Israel began to deny any role in the strike at this time, claiming that a rocket fired by Hamas from within Gaza had misfired, breaking up over the hospital and striking it. (The next day, the IDF spokesman, Rear Admiral Daniel Hagari, said that Islamic Jihad, a smaller militant group in Gaza, was responsible.) At 9.18pm, BBC Breaking posted Israel’s denial – two and a half hours after its initial post accusing it.
An hour later, footage of the strike appeared to be geolocated from a rocket launching site within Gaza. Yet by now King Abdullah of Jordan was following Abbas by cancelling his summit with Biden, Abbas and President Abdel Fattah el-Sisi of Egypt. A narrative had spread. The facts couldn’t catch up.

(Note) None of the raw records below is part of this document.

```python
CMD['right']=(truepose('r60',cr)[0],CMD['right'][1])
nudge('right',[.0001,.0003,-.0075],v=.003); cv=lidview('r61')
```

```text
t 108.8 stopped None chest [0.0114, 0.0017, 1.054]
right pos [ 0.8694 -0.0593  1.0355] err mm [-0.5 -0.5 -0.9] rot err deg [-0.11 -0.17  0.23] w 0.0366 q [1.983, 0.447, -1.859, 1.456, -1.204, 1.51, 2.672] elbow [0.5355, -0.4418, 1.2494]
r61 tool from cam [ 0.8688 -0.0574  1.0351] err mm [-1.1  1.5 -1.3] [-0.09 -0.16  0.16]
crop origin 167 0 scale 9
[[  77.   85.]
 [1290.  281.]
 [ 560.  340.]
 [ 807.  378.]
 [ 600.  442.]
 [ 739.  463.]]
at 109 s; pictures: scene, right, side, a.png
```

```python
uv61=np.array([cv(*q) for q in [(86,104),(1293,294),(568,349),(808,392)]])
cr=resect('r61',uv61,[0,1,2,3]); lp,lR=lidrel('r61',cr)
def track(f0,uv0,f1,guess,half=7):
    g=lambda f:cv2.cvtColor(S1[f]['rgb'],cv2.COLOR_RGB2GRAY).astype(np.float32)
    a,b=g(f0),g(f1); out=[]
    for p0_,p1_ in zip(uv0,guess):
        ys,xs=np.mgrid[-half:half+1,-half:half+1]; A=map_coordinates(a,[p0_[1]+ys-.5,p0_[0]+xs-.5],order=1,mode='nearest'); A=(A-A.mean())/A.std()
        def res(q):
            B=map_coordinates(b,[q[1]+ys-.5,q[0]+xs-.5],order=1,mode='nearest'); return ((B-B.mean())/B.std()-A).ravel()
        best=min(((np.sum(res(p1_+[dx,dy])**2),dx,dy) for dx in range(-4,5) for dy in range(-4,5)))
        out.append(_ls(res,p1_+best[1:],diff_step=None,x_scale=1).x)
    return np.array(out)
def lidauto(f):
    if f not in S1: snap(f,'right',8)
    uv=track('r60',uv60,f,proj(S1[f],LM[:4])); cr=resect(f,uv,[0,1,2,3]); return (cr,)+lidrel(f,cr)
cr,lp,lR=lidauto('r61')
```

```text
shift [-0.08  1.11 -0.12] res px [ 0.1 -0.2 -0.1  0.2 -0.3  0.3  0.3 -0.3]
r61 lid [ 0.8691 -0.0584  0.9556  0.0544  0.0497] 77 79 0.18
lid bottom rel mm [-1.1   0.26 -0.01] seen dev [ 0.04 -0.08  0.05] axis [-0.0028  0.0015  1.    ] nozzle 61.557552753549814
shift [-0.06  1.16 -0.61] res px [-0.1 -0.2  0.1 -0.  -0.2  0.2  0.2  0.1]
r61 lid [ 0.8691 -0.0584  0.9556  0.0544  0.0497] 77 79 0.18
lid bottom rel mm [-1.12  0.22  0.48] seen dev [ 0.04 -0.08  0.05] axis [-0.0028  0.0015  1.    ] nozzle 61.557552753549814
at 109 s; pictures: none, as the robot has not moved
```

The next day the BBC’s Verify team released its analysis of the blast. It made no firm conclusions, pointing out only that there is a lack of corroborating evidence for an air strike. (“Another important part of missing evidence is missile fragments. Projectiles are often identifiable by the wreckage of their shell, and they can be used to determine the projectile’s origin. But in this case, we have not seen that evidence.”) But the broadcaster’s day-two caution has been undermined by its rush to report on day one.
“The reality is that you have to feed the beast,” a former editor of BBC News told me. BBC Verify is a flagship news initiative, not a replacement for breaking news, and “the problem with that is fast news is flawed”. In a fairly short time, the former editor suggests, the BBC got it right – the origin of the blast was being contested by the time of the News at Ten and later on Newsnight.
Yet the news spread in the interim. Periodic news programmes are no longer the primary means that the BBC conveys information. Its website, push notifications and social accounts are. Online stories can build within minutes, sparking outrage and protest. “Those millions who formed an opinion and aren’t willing to revise it later, they’re lost anyway,” suggests the former editor. But in a conflict as contested as this one, those lost amount to millions. Biden’s Middle East tour, now limited to Israel alone, has collapsed on a possible falsehood.